My experience: Living a happy and constructive life beyond In Amenas

My experience: Living a happy and constructive life beyond In Amenas

16 January 2013 is a date that Nick Hitch was convinced he would not survive when militants linked to Al-Qaeda attacked the In Amenas gas plant in Algeria where he worked as a manager. A decade on, rarely a day passes when Nick doesn’t think back to that fateful day in which he lost 40 colleagues and friends. Nick, who is based in London UK, has been volunteering with Hostage International for seven years to help us improve our services from the perspective of someone who has survived a huge trauma. Here he talks about his experience and shares his reflections on surviving such a brutal ordeal and the challenges around elements of his recovery.  

Living through such a crisis has been illuminating going forward, not to mention a considerable learning experience. Despite the difficulties of having witnessed such terror, I have found it possible to move on in a productive and happy way and really hope for a similar outcome for other survivors.   

Despite the terrifying disasters than can devastate our lives, the basic human qualities of respect and kindness in those supporting my recovery have helped me move on. Obviously, there are things that I continue to grapple with, but overall, I feel encouraged that things are moving in the right direction.  

 

Confronting brutality 

The brutality of the terrorists was shocking; the harm they could contemplate and the way they hurt people so casually. The fact that someone can get up in the morning intending to shoot someone seems incomprehensible. Twenty years before these terrorists were mere babies in their mother’s loving arms… I don’t understand how so much hatred entered their hearts. I doubt I will ever really understand.   

After returning home, I later met and supported some families but was deeply affected by how distraught they were. The police showed me a photo of one of my colleagues’ wife and baby before I met them. I had that lovely image of his wife in my mind, but when I met her, I couldn’t see the person in the photo, only a woman who was totally crushed by the death of her husband.   

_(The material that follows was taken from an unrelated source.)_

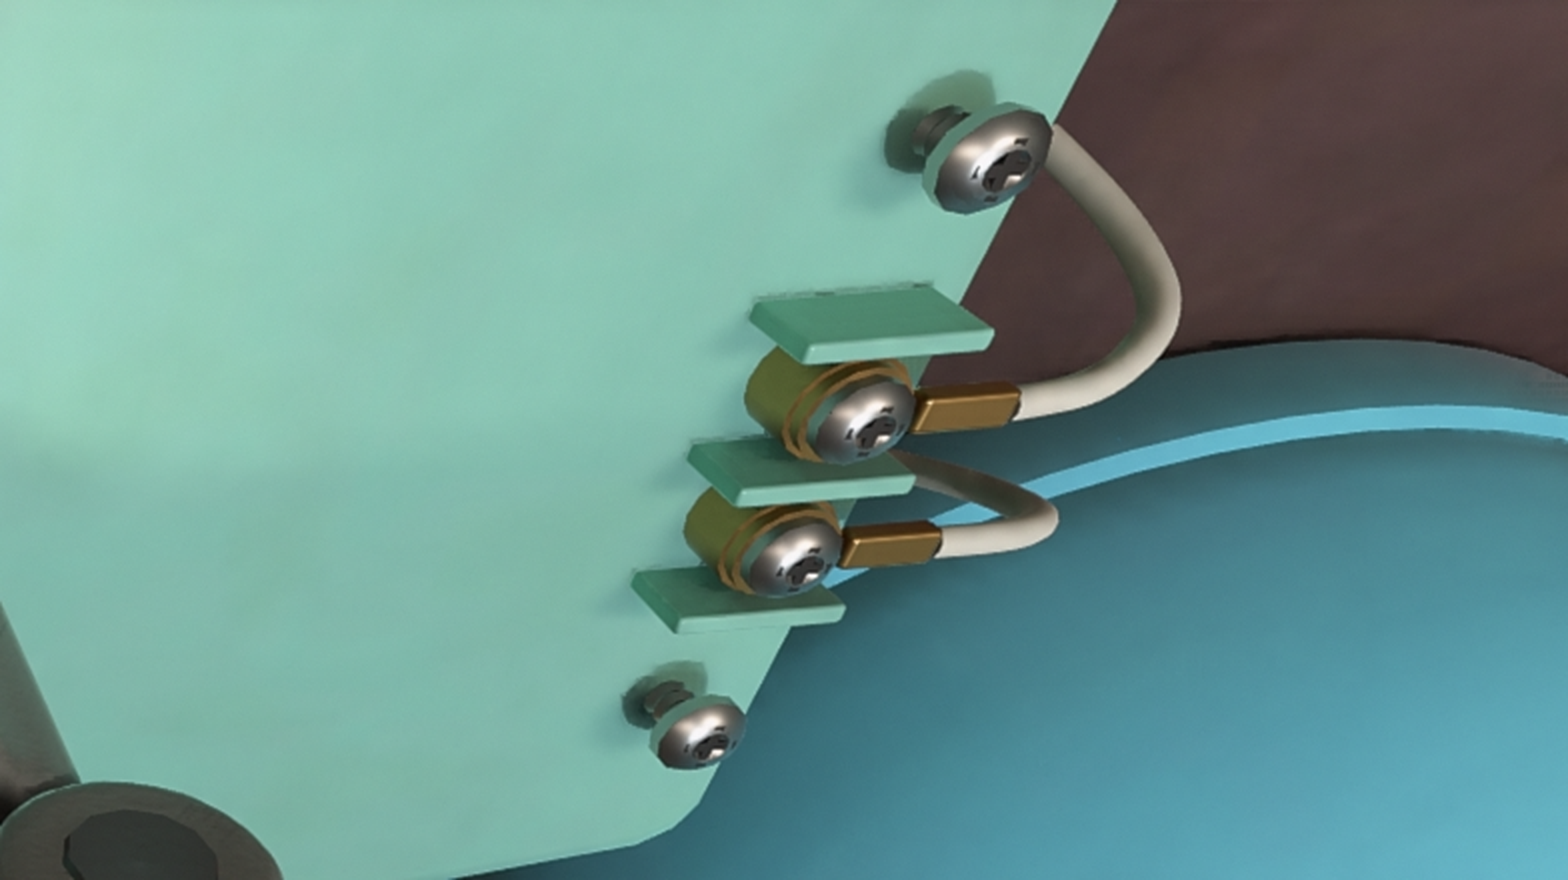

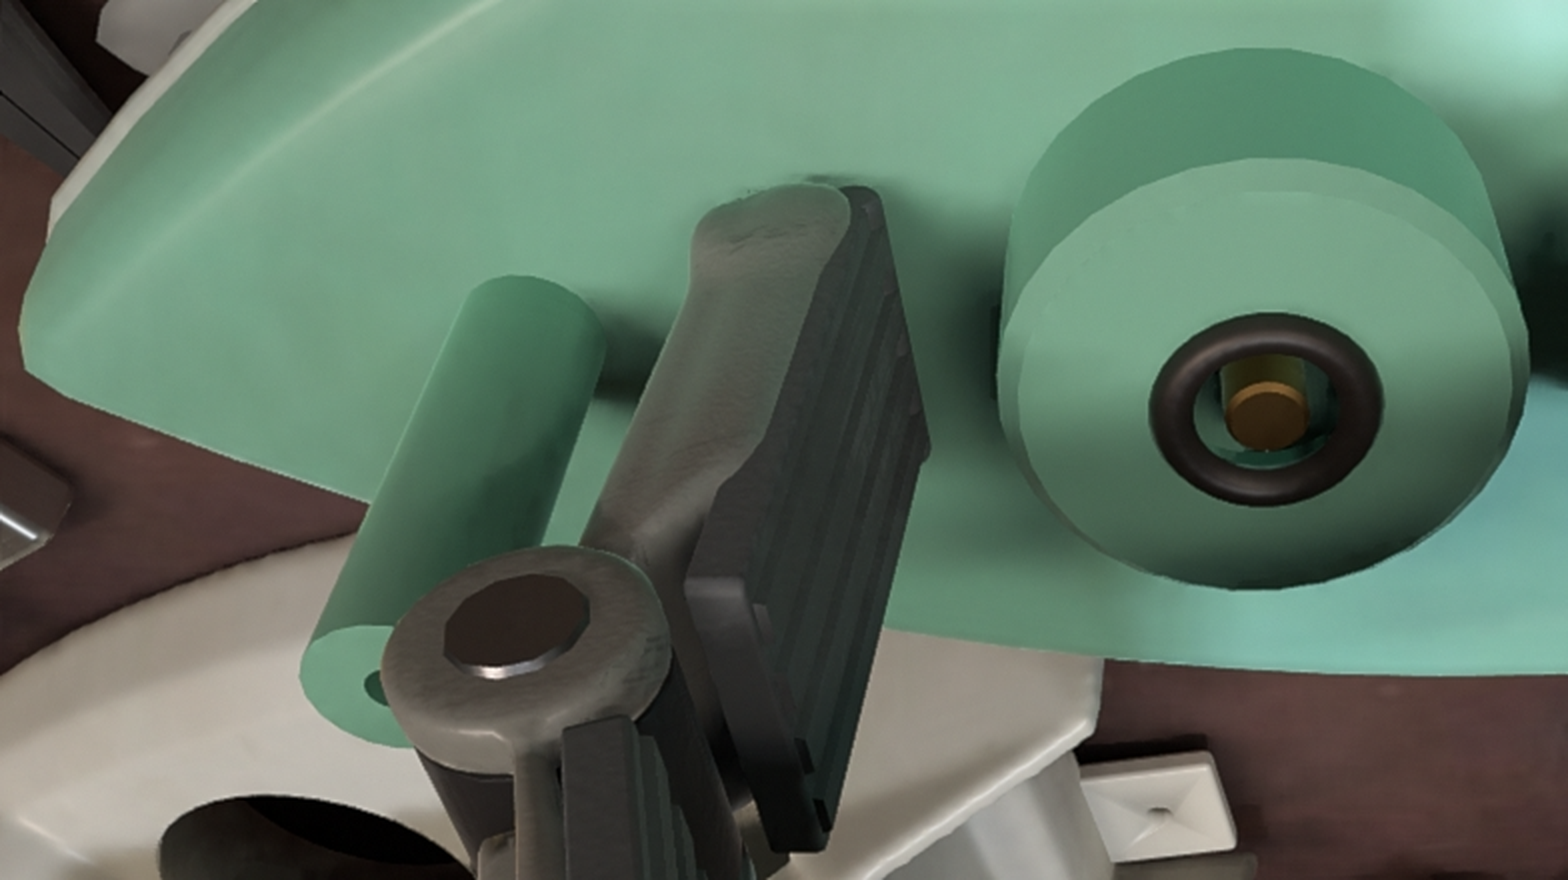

When supporting people, those of us who have a deep experience of trauma often have a natural empathy with people who are struggling – I have been there, so I sense a connection without saying anything. 

 

The loss of my old life  

One particularly stunning moment occurred after my escape when I was in the ambulance on the way to the hospital. As we drove past my accommodation camp, I had this fleeting thought that I would be bandaged, return to the base, sort everything out, and get back to the meeting I’d been in. But within seconds, I realised that thought was crazy, I pressed my face up against the window to have a last glimpse and realised that life was gone forever.   

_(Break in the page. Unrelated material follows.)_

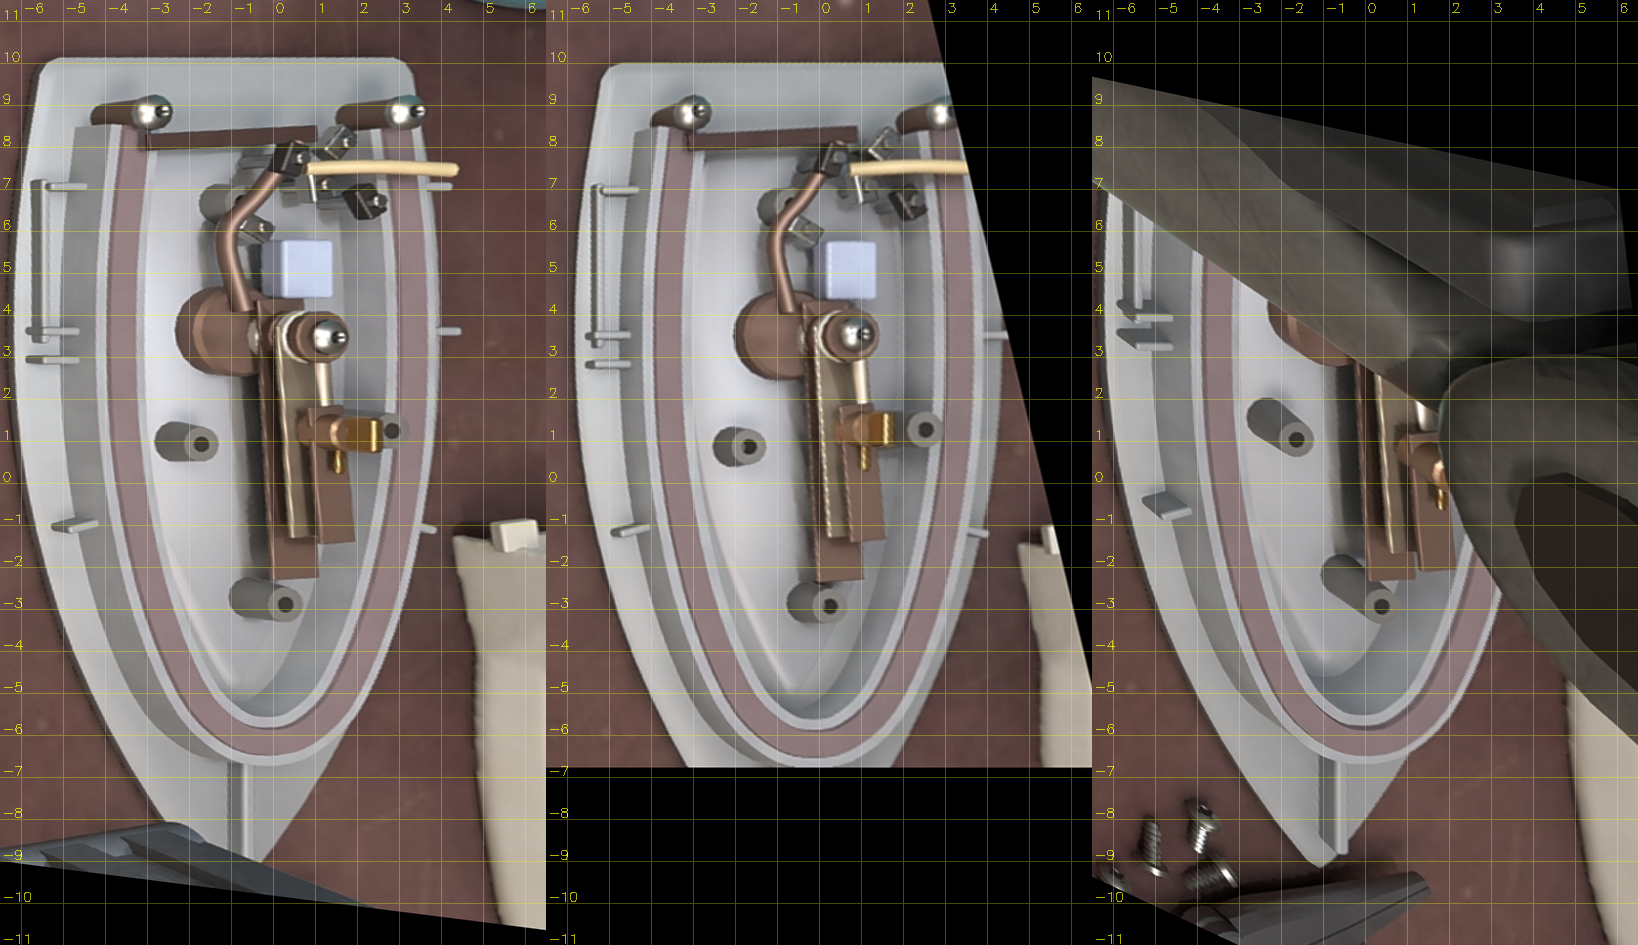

That’s one of the hardest things for people to understand – the abrupt loss of life as it was.  For me, the attack and those first bullets sounded the end of my career. I found losing it hard, but I needed to accept the loss and move on to something new.   

However, I have a bit of an existential crisis around surviving when others didn’t. It doesn’t seem credible that I can still be alive when so many others died around me. It makes living seem unrealistic or otherworldly, and at times terrifying.   

 

Finding a sense of meaning 

As an adult, I previously had a sense of security and safety, but the effect of the trauma can sometimes drag me into feeling like a terrified child in a nightmare world where anything can happen. At night, during the first few months of recovery, I imagined the terrorists coming in through my bedroom window or rushing up the stairs and crashing through the door.   

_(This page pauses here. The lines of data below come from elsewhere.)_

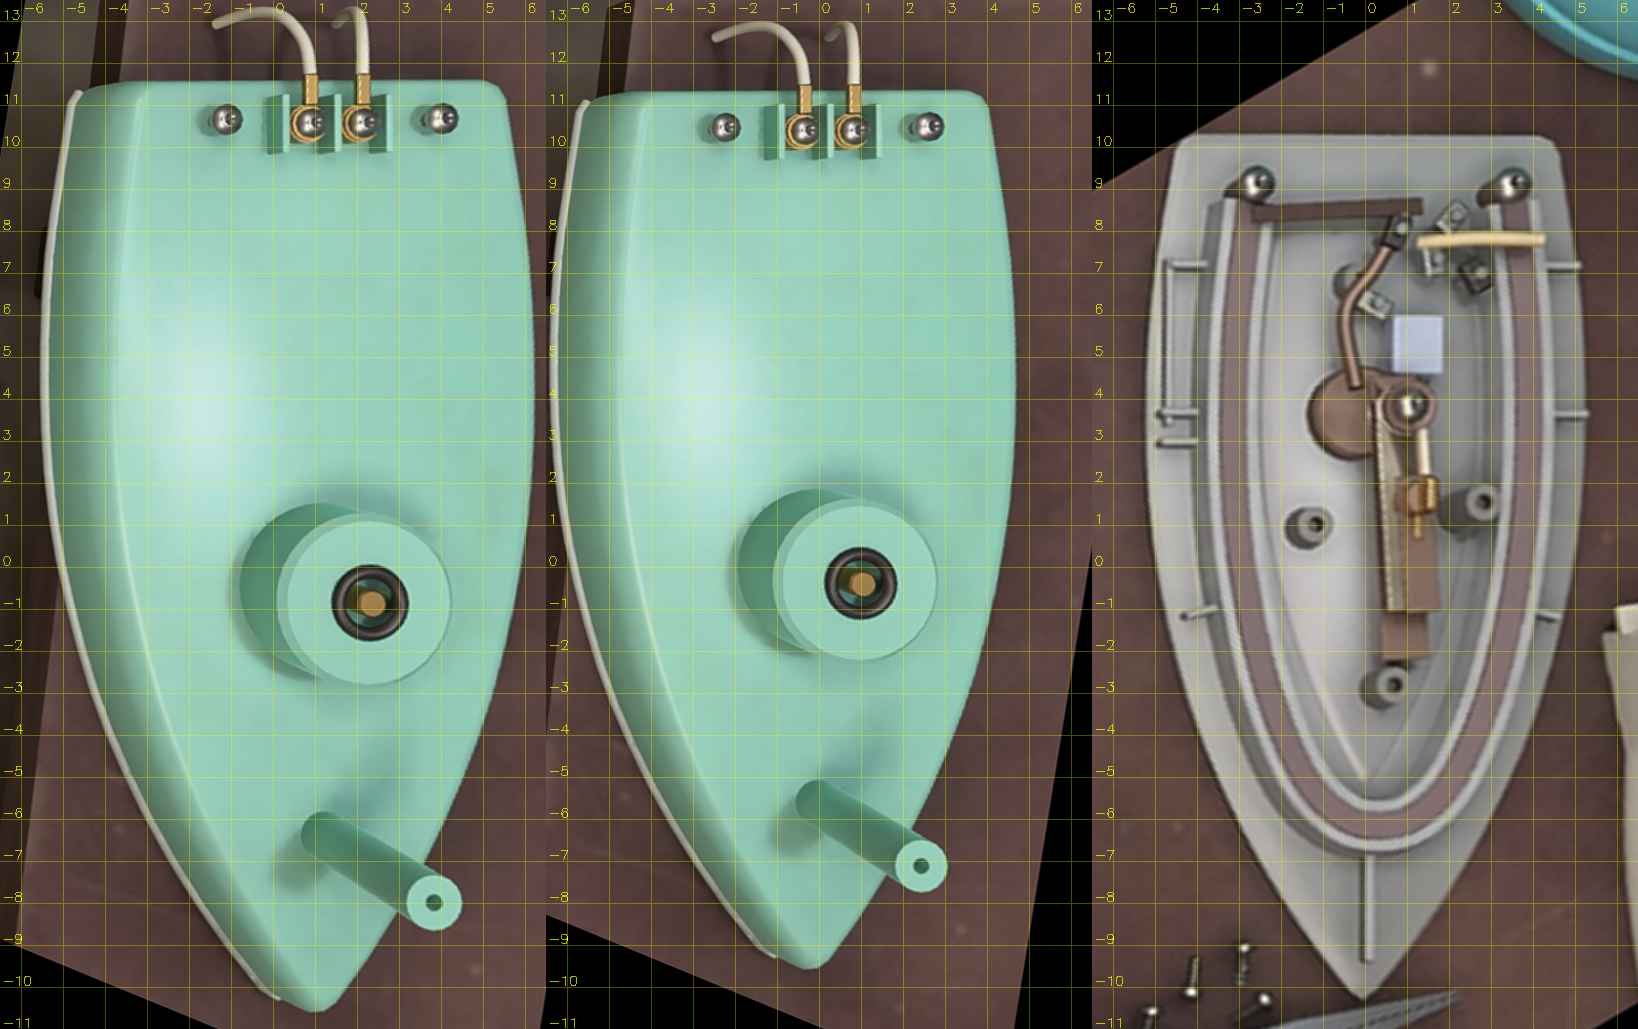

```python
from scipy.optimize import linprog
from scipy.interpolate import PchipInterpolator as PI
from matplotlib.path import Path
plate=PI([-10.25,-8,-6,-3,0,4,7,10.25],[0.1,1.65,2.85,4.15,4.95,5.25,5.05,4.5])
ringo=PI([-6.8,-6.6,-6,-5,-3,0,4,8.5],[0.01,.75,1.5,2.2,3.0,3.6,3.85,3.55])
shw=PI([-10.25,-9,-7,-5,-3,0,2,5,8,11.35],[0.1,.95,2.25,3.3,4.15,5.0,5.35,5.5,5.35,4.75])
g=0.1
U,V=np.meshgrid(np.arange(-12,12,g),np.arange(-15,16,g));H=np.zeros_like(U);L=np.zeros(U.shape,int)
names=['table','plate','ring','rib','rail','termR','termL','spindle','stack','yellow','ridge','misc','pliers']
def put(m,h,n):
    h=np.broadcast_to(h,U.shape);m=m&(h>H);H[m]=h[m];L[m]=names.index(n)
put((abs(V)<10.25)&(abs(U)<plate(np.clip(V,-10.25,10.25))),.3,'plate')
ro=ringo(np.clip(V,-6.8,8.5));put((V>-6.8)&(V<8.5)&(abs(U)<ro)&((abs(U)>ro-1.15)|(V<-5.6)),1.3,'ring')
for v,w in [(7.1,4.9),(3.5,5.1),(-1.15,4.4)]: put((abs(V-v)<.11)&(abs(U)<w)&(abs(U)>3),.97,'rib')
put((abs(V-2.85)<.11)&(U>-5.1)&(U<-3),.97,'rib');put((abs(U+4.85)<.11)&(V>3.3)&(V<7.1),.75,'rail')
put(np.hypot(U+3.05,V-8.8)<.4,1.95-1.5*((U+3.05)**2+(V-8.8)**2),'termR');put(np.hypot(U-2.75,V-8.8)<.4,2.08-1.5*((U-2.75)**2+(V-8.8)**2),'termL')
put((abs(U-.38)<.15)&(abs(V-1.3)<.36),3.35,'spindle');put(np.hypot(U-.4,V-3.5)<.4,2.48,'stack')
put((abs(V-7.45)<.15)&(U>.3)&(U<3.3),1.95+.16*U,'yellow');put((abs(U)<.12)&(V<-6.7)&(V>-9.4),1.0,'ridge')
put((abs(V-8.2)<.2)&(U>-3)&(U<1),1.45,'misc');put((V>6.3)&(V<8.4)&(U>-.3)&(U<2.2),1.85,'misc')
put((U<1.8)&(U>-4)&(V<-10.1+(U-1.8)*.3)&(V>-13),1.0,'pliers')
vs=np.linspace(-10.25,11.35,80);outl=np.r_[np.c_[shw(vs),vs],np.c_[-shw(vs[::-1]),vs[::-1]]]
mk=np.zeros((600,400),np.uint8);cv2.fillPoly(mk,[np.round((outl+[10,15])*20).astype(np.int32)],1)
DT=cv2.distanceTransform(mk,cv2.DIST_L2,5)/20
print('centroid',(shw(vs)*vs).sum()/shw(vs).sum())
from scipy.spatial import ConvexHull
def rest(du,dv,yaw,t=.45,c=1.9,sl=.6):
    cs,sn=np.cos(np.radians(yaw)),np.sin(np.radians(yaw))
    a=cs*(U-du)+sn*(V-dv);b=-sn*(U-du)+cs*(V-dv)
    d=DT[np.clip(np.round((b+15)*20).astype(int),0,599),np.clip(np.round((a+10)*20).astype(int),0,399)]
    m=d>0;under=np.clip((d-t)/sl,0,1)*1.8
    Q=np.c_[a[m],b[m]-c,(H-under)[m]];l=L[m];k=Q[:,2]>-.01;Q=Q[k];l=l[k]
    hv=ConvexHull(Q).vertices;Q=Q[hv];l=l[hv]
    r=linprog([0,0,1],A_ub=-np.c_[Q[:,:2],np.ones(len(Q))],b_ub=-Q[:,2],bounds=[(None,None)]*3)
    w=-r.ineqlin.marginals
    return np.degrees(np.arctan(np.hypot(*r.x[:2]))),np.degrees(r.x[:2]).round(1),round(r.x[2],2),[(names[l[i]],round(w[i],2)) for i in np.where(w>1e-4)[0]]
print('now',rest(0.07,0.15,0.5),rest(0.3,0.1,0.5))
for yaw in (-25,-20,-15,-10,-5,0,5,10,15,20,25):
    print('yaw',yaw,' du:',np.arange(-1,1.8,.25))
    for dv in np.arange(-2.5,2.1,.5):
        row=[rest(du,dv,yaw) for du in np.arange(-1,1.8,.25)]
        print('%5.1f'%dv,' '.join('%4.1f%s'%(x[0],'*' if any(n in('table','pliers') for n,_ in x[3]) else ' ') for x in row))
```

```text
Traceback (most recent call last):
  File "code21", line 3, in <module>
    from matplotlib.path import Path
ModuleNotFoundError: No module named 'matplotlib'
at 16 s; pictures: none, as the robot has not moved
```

Living with this background noise of anxiety and stress makes it hard to relax. We all live with many routine practical problems each day but cope ok. But, as with many who have been through trauma, my threshold for feeling overloaded or upset is lower, so it takes a lot of personal management to avoid things getting out of hand. It works about 95 per cent of the time, but the other five per cent might see me getting quite upset or angry and what is needed isn’t sympathy, but rather a sense of understanding that I am always working hard at coping and acceptance when I am unable to cope.  

Back at In Amenas, when I was sitting in the dirt, I was thinking about all the work I’d done to ensure a comfortable retirement. It felt hard and unjust that it was all about to be swept away. I sometimes still feel that I’m hanging by a thread and that everything could still be taken away from me. Tied into all this is a challenge around spirituality and religious faith as it is difficult – but not impossible – to accept the concept of a kind, loving God having been cruelly abandoned.  

In daily life, I have to think about how I talk about my experience with others and be careful to make sure that it’s acceptable – not to irritate, bore or frighten anyone. I don’t talk about it often, but it is a helpful conversation for me when it happens – and that’s a key area in which Hostage International helps people.  

 

Recovery in a changed world  

Before the incident, I was in a high-profile job with many complexities, but in just a few days my horizon collapsed, and I could barely cope with doing more than one or two things in a day and often felt overloaded with information.   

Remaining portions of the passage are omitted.